Now this is a common pattern. Typically, to access the instances, one can establish a public class method in Foo:

class << Bar::Foo
  def instance( i )
    case i
    when self then i
    else @instances.rassoc( i ).first end
  end
end

i = Bar::Foo.new "John Smith"
#=> Foo instance John Smith
i.object_id
#=> 68997470
Bar::Foo.instance( "John Smith" ).object_id
#=> 68997470

But the problem is, that there are analogical classes with named instances under Bar module, such as Bar::Baz, Bar::Quux and so on, which need to access Foo instances and each other by name. So I figured that keeping order in the way these various classes access each others instances by name is the responsibility of Bar module itself, and I created public module methods in it:

module Bar
  # Foo method blah blah blah...
  def self.Foo( i ); Foo.instance i end

  # Baz method blah blah blah...
  def self.Baz( i ); Baz.instance i end

  # Quux method blah blah blah...
  def self.Quux( i ); Quux.instance i end
end

Whenever classes Foo, Baz, Quux refer to each other, they use Bar.Foo( "John Smith" ) style calls, which makes possible referring to these instances also by their unique names. Now my problem is, that this still doesn’t seem 100% kosher to me. When I run rdoc to create documentation for Bar module, public class methods #Foo, #Baz, #Quux make it to the documentation. But these are not really intended to be a part of the user interface. So I have the following options, each of which has a problem:

  1. Include #Foo, #Baz, #Quux in the user interface. Problem: The user does not really need them that badly; it was not my design intention to have them in UI.
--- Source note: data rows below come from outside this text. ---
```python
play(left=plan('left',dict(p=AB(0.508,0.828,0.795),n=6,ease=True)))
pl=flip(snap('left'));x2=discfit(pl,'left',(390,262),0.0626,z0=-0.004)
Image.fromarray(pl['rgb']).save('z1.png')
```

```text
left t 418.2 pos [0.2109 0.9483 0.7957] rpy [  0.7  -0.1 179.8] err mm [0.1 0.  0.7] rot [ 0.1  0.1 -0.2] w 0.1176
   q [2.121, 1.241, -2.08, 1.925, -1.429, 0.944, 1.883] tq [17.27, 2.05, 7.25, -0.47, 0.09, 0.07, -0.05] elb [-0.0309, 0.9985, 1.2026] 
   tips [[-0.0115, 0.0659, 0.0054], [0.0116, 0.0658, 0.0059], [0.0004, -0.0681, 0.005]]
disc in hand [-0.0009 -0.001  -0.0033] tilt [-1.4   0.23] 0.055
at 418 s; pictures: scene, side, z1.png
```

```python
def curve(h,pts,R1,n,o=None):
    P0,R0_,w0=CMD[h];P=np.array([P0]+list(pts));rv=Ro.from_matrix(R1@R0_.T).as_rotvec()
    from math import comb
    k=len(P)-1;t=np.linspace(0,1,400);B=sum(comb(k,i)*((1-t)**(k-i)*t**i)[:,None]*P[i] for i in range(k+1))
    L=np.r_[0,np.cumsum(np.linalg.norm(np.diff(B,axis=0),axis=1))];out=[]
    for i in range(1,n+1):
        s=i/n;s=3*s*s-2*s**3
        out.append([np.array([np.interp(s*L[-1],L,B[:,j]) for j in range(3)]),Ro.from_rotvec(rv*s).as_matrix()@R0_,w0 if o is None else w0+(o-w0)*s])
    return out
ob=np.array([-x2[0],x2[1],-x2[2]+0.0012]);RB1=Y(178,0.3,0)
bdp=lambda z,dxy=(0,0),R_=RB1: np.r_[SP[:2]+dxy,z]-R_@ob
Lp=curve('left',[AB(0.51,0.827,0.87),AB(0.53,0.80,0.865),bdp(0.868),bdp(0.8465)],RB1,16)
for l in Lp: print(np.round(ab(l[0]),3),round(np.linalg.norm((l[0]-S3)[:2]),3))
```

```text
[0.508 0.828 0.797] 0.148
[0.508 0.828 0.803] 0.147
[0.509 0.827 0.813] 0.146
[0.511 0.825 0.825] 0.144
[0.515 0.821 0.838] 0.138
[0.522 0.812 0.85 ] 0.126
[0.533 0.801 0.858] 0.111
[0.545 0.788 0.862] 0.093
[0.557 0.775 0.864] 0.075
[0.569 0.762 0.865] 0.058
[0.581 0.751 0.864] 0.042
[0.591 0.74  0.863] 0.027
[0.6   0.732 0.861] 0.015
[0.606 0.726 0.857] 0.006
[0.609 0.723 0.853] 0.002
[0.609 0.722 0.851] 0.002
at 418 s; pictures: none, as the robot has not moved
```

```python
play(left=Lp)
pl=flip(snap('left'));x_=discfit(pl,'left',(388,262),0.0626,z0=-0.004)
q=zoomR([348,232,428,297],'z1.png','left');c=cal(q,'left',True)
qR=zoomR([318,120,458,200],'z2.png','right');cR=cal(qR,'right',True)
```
  2. Add # :nodoc: directive to them to prevent rdoc from documenting them. Problem: It does not feel right. It is not like Bar.Foo and friends were excluded from the user interface. It feels more like they are still part of the UI, but undocumented, secret. I don’t want that.

  3. Declare them private using #private_class_method. But then, even if the instances #Foo, #Baz, #Quux access each other by name during normal operation, they, too, have to use Bar.send :Foo, "John Smith" style.

The question: The option 3. seems least harmful. But still, it is not perfect. Ideally, I would like to have methods Bar.Foo, Bar.Baz, Bar.Quux protected in such way, that these guys can call each other by names by simply calling Bar.Foo "John Smith", while the user has to use Bar.send :Foo, "John Smith", and these module methods are not documented for the user. What other options, if any, do I have to achieve this state of affairs? Is there a way to selectively allow some classes to use somebody else’s private methods at will? Also, I have no experience with protected class methods, could that be a solution? Thanks for your time spent reading this.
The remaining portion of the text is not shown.